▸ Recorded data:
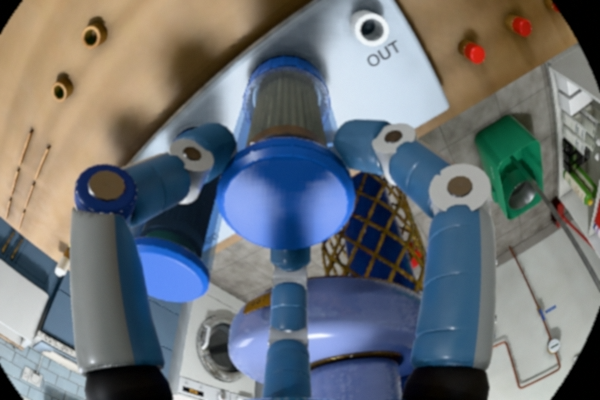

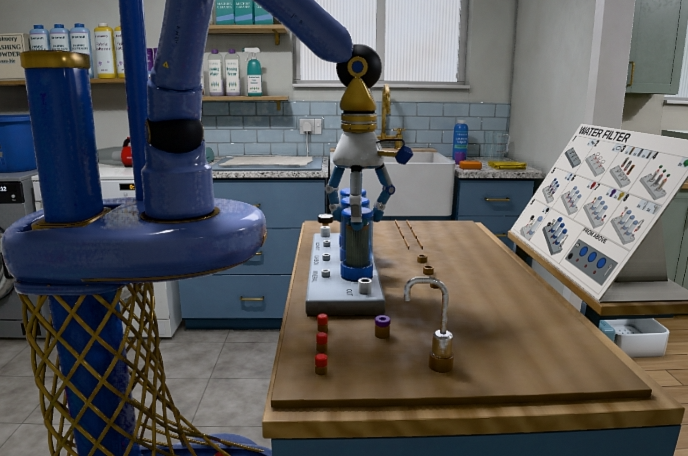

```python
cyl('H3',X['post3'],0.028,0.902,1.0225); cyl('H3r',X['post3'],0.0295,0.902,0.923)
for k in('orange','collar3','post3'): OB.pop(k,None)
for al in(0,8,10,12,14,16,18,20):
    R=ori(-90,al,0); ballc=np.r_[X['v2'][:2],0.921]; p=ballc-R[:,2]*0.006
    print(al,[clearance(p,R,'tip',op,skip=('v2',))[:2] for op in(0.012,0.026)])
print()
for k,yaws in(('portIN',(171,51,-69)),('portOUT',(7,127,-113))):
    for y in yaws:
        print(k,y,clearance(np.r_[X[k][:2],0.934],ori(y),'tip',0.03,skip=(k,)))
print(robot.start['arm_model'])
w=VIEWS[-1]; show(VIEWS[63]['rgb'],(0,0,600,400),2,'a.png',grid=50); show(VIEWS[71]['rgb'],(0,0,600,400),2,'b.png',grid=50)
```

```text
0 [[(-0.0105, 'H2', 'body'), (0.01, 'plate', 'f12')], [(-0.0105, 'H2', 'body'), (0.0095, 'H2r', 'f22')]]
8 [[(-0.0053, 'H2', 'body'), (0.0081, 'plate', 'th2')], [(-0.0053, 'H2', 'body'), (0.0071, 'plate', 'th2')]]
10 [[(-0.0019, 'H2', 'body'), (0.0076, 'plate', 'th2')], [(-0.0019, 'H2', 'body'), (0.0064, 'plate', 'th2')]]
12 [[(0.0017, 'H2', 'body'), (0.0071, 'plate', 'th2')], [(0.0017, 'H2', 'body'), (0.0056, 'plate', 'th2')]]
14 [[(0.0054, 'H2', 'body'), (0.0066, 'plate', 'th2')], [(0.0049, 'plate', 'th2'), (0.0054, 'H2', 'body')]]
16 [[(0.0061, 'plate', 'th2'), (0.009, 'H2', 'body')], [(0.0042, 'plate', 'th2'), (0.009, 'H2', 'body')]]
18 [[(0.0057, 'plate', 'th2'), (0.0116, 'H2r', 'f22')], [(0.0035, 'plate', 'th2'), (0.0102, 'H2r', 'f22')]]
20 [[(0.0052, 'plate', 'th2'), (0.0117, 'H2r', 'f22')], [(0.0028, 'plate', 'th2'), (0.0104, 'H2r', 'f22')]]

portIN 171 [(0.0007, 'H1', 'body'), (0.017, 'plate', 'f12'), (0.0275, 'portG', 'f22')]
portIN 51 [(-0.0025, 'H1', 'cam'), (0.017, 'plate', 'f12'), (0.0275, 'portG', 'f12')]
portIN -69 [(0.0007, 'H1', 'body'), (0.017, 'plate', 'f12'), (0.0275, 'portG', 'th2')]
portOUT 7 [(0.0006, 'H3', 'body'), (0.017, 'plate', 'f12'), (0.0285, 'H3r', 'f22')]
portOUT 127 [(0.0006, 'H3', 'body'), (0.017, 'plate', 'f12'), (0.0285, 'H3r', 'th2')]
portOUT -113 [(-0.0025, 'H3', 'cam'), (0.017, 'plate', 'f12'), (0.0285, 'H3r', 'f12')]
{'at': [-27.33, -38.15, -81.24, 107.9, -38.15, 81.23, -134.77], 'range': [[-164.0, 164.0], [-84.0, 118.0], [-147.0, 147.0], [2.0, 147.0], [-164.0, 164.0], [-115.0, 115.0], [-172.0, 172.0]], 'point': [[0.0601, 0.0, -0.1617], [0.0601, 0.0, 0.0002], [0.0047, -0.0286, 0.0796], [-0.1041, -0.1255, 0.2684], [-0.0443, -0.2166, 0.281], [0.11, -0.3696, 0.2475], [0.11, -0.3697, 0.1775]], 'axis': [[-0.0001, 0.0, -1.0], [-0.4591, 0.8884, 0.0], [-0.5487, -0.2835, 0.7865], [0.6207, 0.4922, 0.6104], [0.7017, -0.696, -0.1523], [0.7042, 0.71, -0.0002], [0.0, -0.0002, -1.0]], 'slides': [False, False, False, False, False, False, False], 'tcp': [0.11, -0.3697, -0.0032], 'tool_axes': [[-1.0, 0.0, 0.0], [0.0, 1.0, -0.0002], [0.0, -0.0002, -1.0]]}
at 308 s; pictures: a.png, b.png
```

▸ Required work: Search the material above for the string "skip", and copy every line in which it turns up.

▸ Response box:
    print(al,[clearance(p,R,'tip',op,skip=('v2',))[:2] for op in(0.012,0.026)])
        print(k,y,clearance(np.r_[X[k][:2],0.934],ori(y),'tip',0.03,skip=(k,)))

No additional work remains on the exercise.